The (miniscule) threat of a US spy satellite


Image Credit: Chris Peat, Heavens-Above GmbH

This weekend, I opened the newspaper to see a story with the title "Disabled Spy Satellite Threatens Earth." I was curious, since I didn't know that a single satellite, especially a defunct satellite, could threaten the entire planet. So, I read the article, and I still know that I was right -- Earth is not threatened by this satellite.

First, let's figure out what the story is about beyond the over-hyped headline. The if you read the story, you'll see that the facts are that a U.S. spy satellite has lost power. That also means it has lost the use of its thrusters. And that's about it for details, with some knowledgeable sources saying the satellite will re-enter Earth's atmosphere in late February or in March.

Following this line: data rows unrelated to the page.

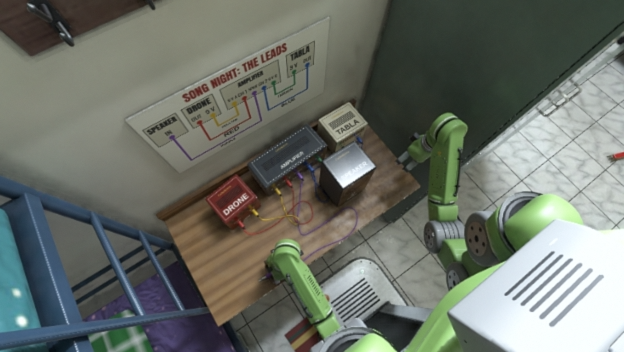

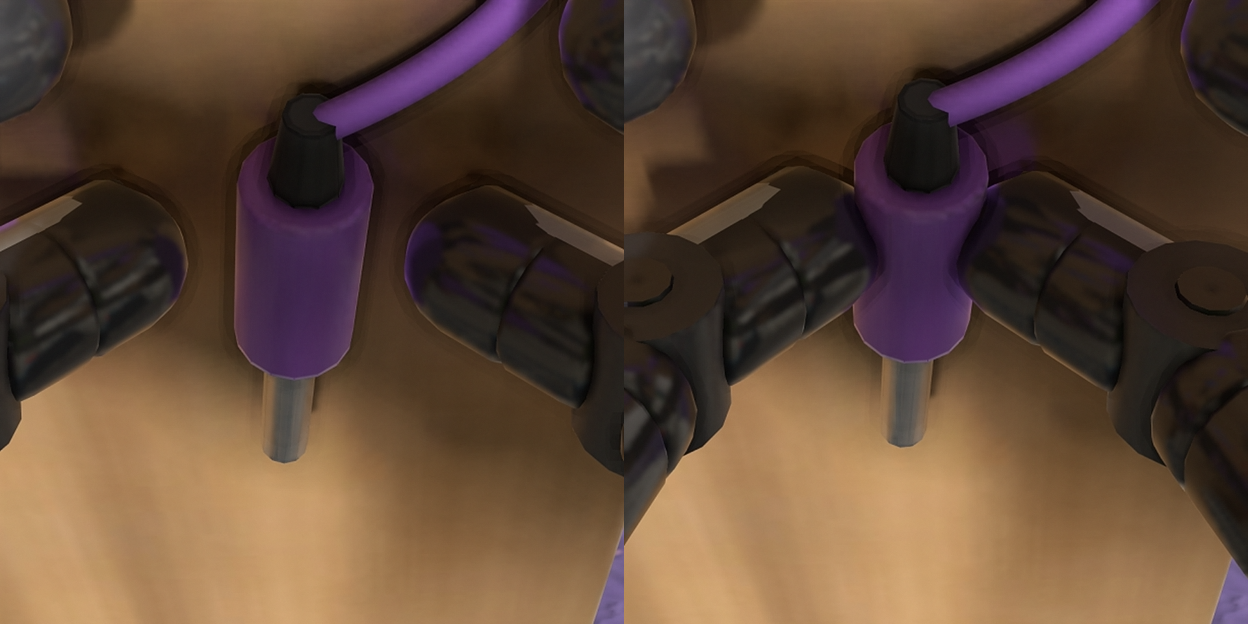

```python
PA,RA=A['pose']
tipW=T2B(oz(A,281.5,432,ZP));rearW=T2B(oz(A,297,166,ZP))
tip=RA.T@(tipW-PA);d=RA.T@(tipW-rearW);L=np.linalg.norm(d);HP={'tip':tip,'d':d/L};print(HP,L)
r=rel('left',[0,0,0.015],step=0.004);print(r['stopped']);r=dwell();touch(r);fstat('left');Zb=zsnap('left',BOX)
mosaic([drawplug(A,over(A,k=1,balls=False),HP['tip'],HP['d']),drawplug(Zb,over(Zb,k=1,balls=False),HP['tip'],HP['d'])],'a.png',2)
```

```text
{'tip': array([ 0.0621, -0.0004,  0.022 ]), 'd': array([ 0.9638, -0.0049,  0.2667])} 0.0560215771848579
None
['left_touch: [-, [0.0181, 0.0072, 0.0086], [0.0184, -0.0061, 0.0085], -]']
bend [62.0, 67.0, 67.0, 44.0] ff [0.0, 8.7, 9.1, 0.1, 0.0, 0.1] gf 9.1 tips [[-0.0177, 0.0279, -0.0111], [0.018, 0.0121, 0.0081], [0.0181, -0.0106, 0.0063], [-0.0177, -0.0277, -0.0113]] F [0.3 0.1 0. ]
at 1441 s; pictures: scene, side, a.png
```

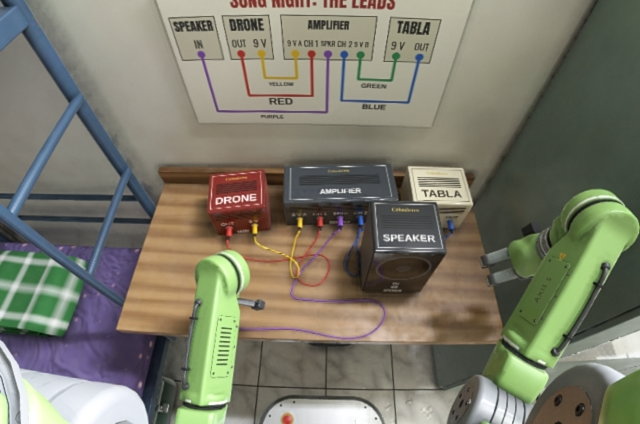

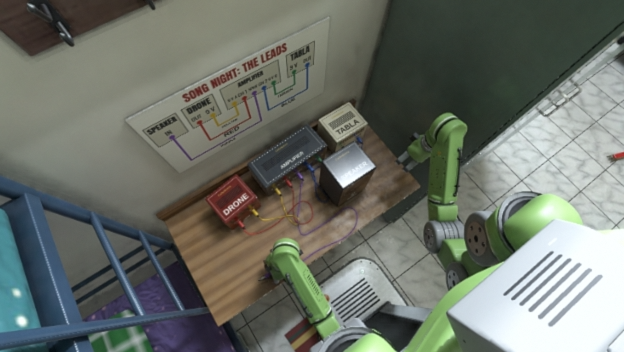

Our satellites in low-Earth orbit (those satellites orbiting less than about 1200 miles above Earth's surface) are not in a pure vacuum of space. Sure, there isn't exactly a lot of air around, but there are tiny bits of Earth's atmosphere up there. As a satellite orbits, that tiny bit of atmosphere drags on the satellite, slowing it down and causing it to slowly inch toward the Earth. As it gets closer to the Earth, the thickness of the atmosphere increases, so the drag increases, so the rate of slowing increases, so the satellite's descent speeds up, and the atmosphere continues to get thicker, and so on until the satellite falls back to Earth. It doesn't matter whether a satellite has electricity or not, or whether it is under control or not. All Earth satellites in low-Earth orbit will fall back to Earth in a timescale of months to decades, depending on how high up the satellite is.

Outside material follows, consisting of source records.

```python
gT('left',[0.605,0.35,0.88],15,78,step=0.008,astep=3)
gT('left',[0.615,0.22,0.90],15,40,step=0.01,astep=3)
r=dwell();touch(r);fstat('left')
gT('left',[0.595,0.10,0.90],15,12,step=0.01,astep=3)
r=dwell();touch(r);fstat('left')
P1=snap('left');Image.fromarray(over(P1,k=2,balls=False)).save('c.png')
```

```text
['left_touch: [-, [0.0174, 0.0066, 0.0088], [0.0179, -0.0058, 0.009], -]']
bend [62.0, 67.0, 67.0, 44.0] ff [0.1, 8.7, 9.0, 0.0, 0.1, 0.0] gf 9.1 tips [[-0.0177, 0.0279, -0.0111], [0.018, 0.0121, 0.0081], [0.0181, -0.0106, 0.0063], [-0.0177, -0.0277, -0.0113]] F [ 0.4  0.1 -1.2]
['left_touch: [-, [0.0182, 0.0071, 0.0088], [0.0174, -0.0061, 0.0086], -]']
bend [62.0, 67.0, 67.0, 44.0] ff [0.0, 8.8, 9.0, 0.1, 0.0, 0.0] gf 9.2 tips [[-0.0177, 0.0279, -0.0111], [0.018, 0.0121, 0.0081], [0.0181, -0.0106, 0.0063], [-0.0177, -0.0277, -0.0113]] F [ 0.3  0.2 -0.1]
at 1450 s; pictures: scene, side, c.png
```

There is one way to keep from falling back, and that is to use a rocket engine to give a satellite a little acceleration to counter-act Earth's atmospheric drag. As long as the engine still works and has fuel, the satellite can orbit as long as it wants.

The graph at the top of this post is a plot of the height of the International Space Station over time. You can see that, most of the time, the space station is slowly sinking back toward Earth, and every once in a while it very quickly moves further away again. These boosts in the station's altitude are caused by rocket engines on visiting spacecraft (Russian Progress supply rockets and the Space Shuttle). These boosts keep the station in orbit.

The Hubble Space Telescope doesn't have a rocket engine, but it is higher than the space station and so can survive longer. Every time a shuttle visits the Hubble, they use the shuttle's engines to boost Hubble back up to a safe orbit.

But satellites without rockets, or satellites that lose power and go out of control (like the US spy satellite) will eventually fall back to Earth. Most satellites disintegrate high in the atmosphere and completely burn up; larger satellites (like NASA's Skylab or Russia's Mir space station) can have pieces that survive re-entry; pieces of Skylab were found across Australia.

For that reason, countries now try and de-orbit useless satellites by using a rocket engine to cause the satellite to fall into the ocean. Astronauts on the next Hubble repair mission will attach some equipment to the Hubble that will allow a future robotic spacecraft to attach an engine to Hubble to bring it down. But, if a satellite doesn't have an engine, or if the engine isn't working, then the spacecraft could fall anywhere.

As you might imagine, some satellites have some pretty nasty stuff. Rocket fuel can be hazardous, and some satellites have radioactive power supplies (these are built to withstand re-entry intact so as not to spread radioactive particles over the Earth). If those satellites fall in a populated area, people could get sick. But most of the Earth is water, and most of the rest is unpopulated, so the chances of a noxious rogue satellite part hitting a city are very tiny.

So, the real story of the US spy satellite is, if a piece lands in your backyard, don't touch it. The chances are it wouldn't harm you, but it might make you sick. And, more to the point, there are parts of that satellite that the government doesn't want anyone to see. So picking up a piece of the satellite for decoration is probably not a good idea, unless you'd like an inside look at Guantanamo Bay.